Kommunales

Aktuell stehen bundesweit rund 1,8 Millionen Wohnungen leer – unter anderem wegen des demografischen Wandels, aber auch wegen Sanierungsstau oder weil die Lage kaum jemanden anspricht. (Foto: dpa/Jens Büttner)

21.10.2022

Trotz Leerstand werden neue Einfamilienhäuser gebaut

Eine Tagung in Kolbernmoor geht der Frage nach, warum theoretischer Bedarf und praktische Umsetzung immer weiter auseinander fallen

Man mag mit dem spröden Terminus Leerstandskonferenz zunächst wenig anfangen können. Aber der Untertitel „jemand daheim?“ macht die Sache schon eher verständlich. Bei der mehrtägigen Veranstaltung in Kolbermoor im Landkreis Rosenheim ging man der Frage nach, wie aus halbleeren Häusern – zumeist Einfamilienhäusern – wieder mehr aktiver Wohnraum werden kann.

Der Tagungsort war nicht zufällig das luxussanierten Gebäude der ehemaligen Kolbermoorer Baumwollspinnerei, die einst das wirtschaftliche Zentrum und größter Arbeitgeber des Ortes bildete. Teilnehmende waren vor allem Fachleute aus den Bereichen Architektur und Stadtplanung, Vertretende der Bauwirtschaft und Kommunalpolitik sowie einige Hausbesitzende. Die Veranstaltung übernahm das Wirtschafts-Forum Mangfalltal e.V., finanziell gefördert von den beiden Leader Regionen Kreisentwicklung Miesbacher Land und Mangfalltal-Inntal sowie von den fünf regionalen Gemeinden Bad Wiessee, Kolbermoor, Otterfing, Rohrdorf und Tuntenhausen. Kuratiert wurde dies von Nonconform, einem Wiener Architekturbüro, das sich auch als Ideenwerkstatt versteht.
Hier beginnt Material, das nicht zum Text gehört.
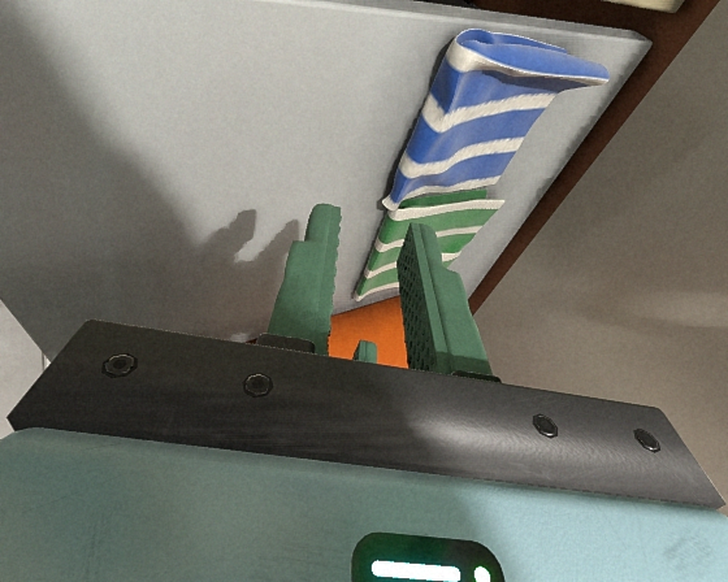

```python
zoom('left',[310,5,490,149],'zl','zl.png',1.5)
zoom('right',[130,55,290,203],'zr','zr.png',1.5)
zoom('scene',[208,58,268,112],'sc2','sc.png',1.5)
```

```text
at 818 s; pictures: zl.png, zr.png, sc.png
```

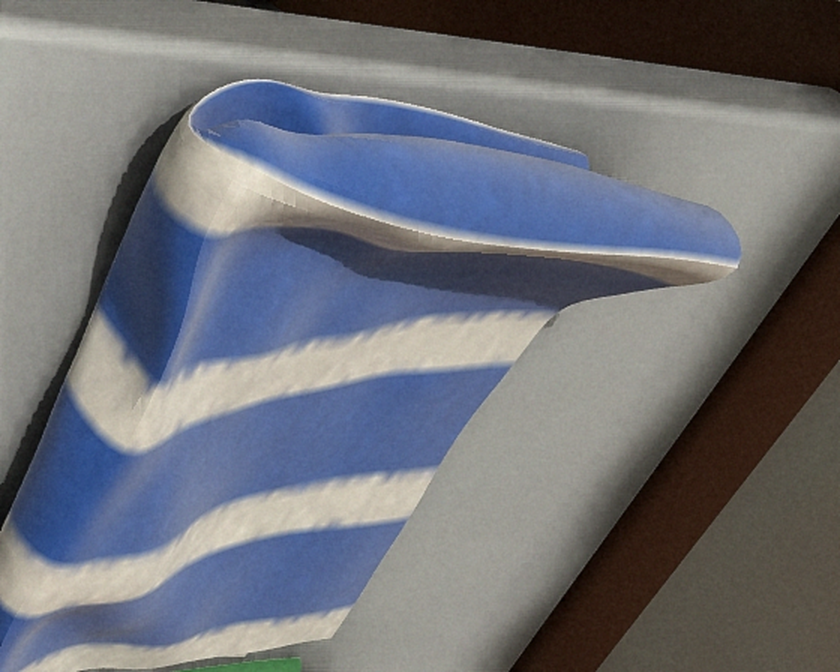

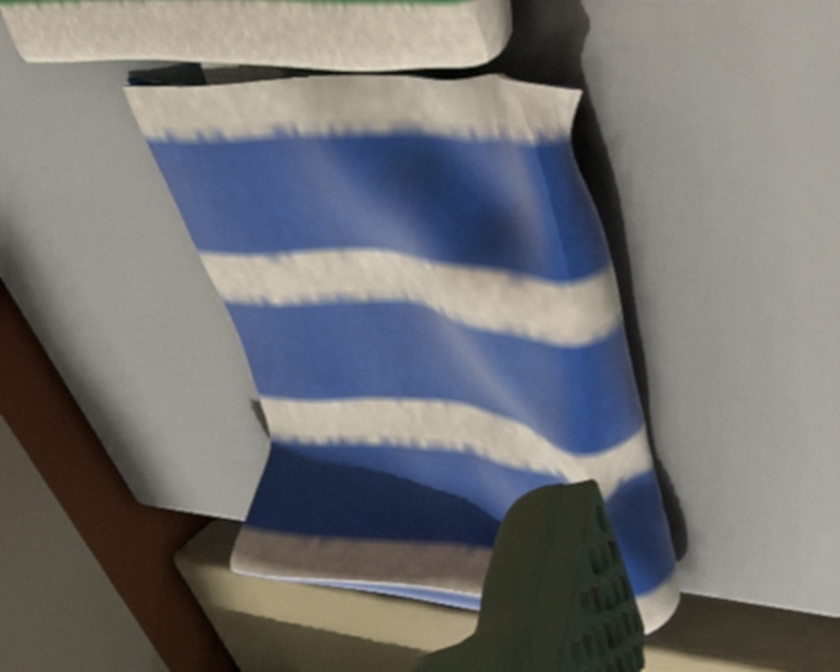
„Das Einheimischenmodell ist politisch gestorben“

 

Bei den zahlreichen Vorträge verdichtete sich bald der Eindruck, dass dieses Phänomen sehr komplex ist und Problemlösungen durchaus anspruchsvoll sind. Dem wachsenden Druck im Wohnungsmarkt beziehungsweise dem Mangel an Wohnraum mit gleichzeitig massiv gewachsenen Kosten steht vor allem das traditionelle Prestige des Einfamilienhauses gegenüber. Gerade in Deutschland ist für viele Familien ein begehrtes Statussymbol. Im Jahr 2020 waren drei Viertel der Wohnungsneubauten in Deutschland Einfamilienhäuser, konstatierte die Stadt- und Regionalplanerin Sophie Wolfrum von der TU München. Dem gegenüber stünden aber nur ein Anteil von 20 Prozent, die der klassischen Klientel für ein Einfamilienhaus entsprechen würde.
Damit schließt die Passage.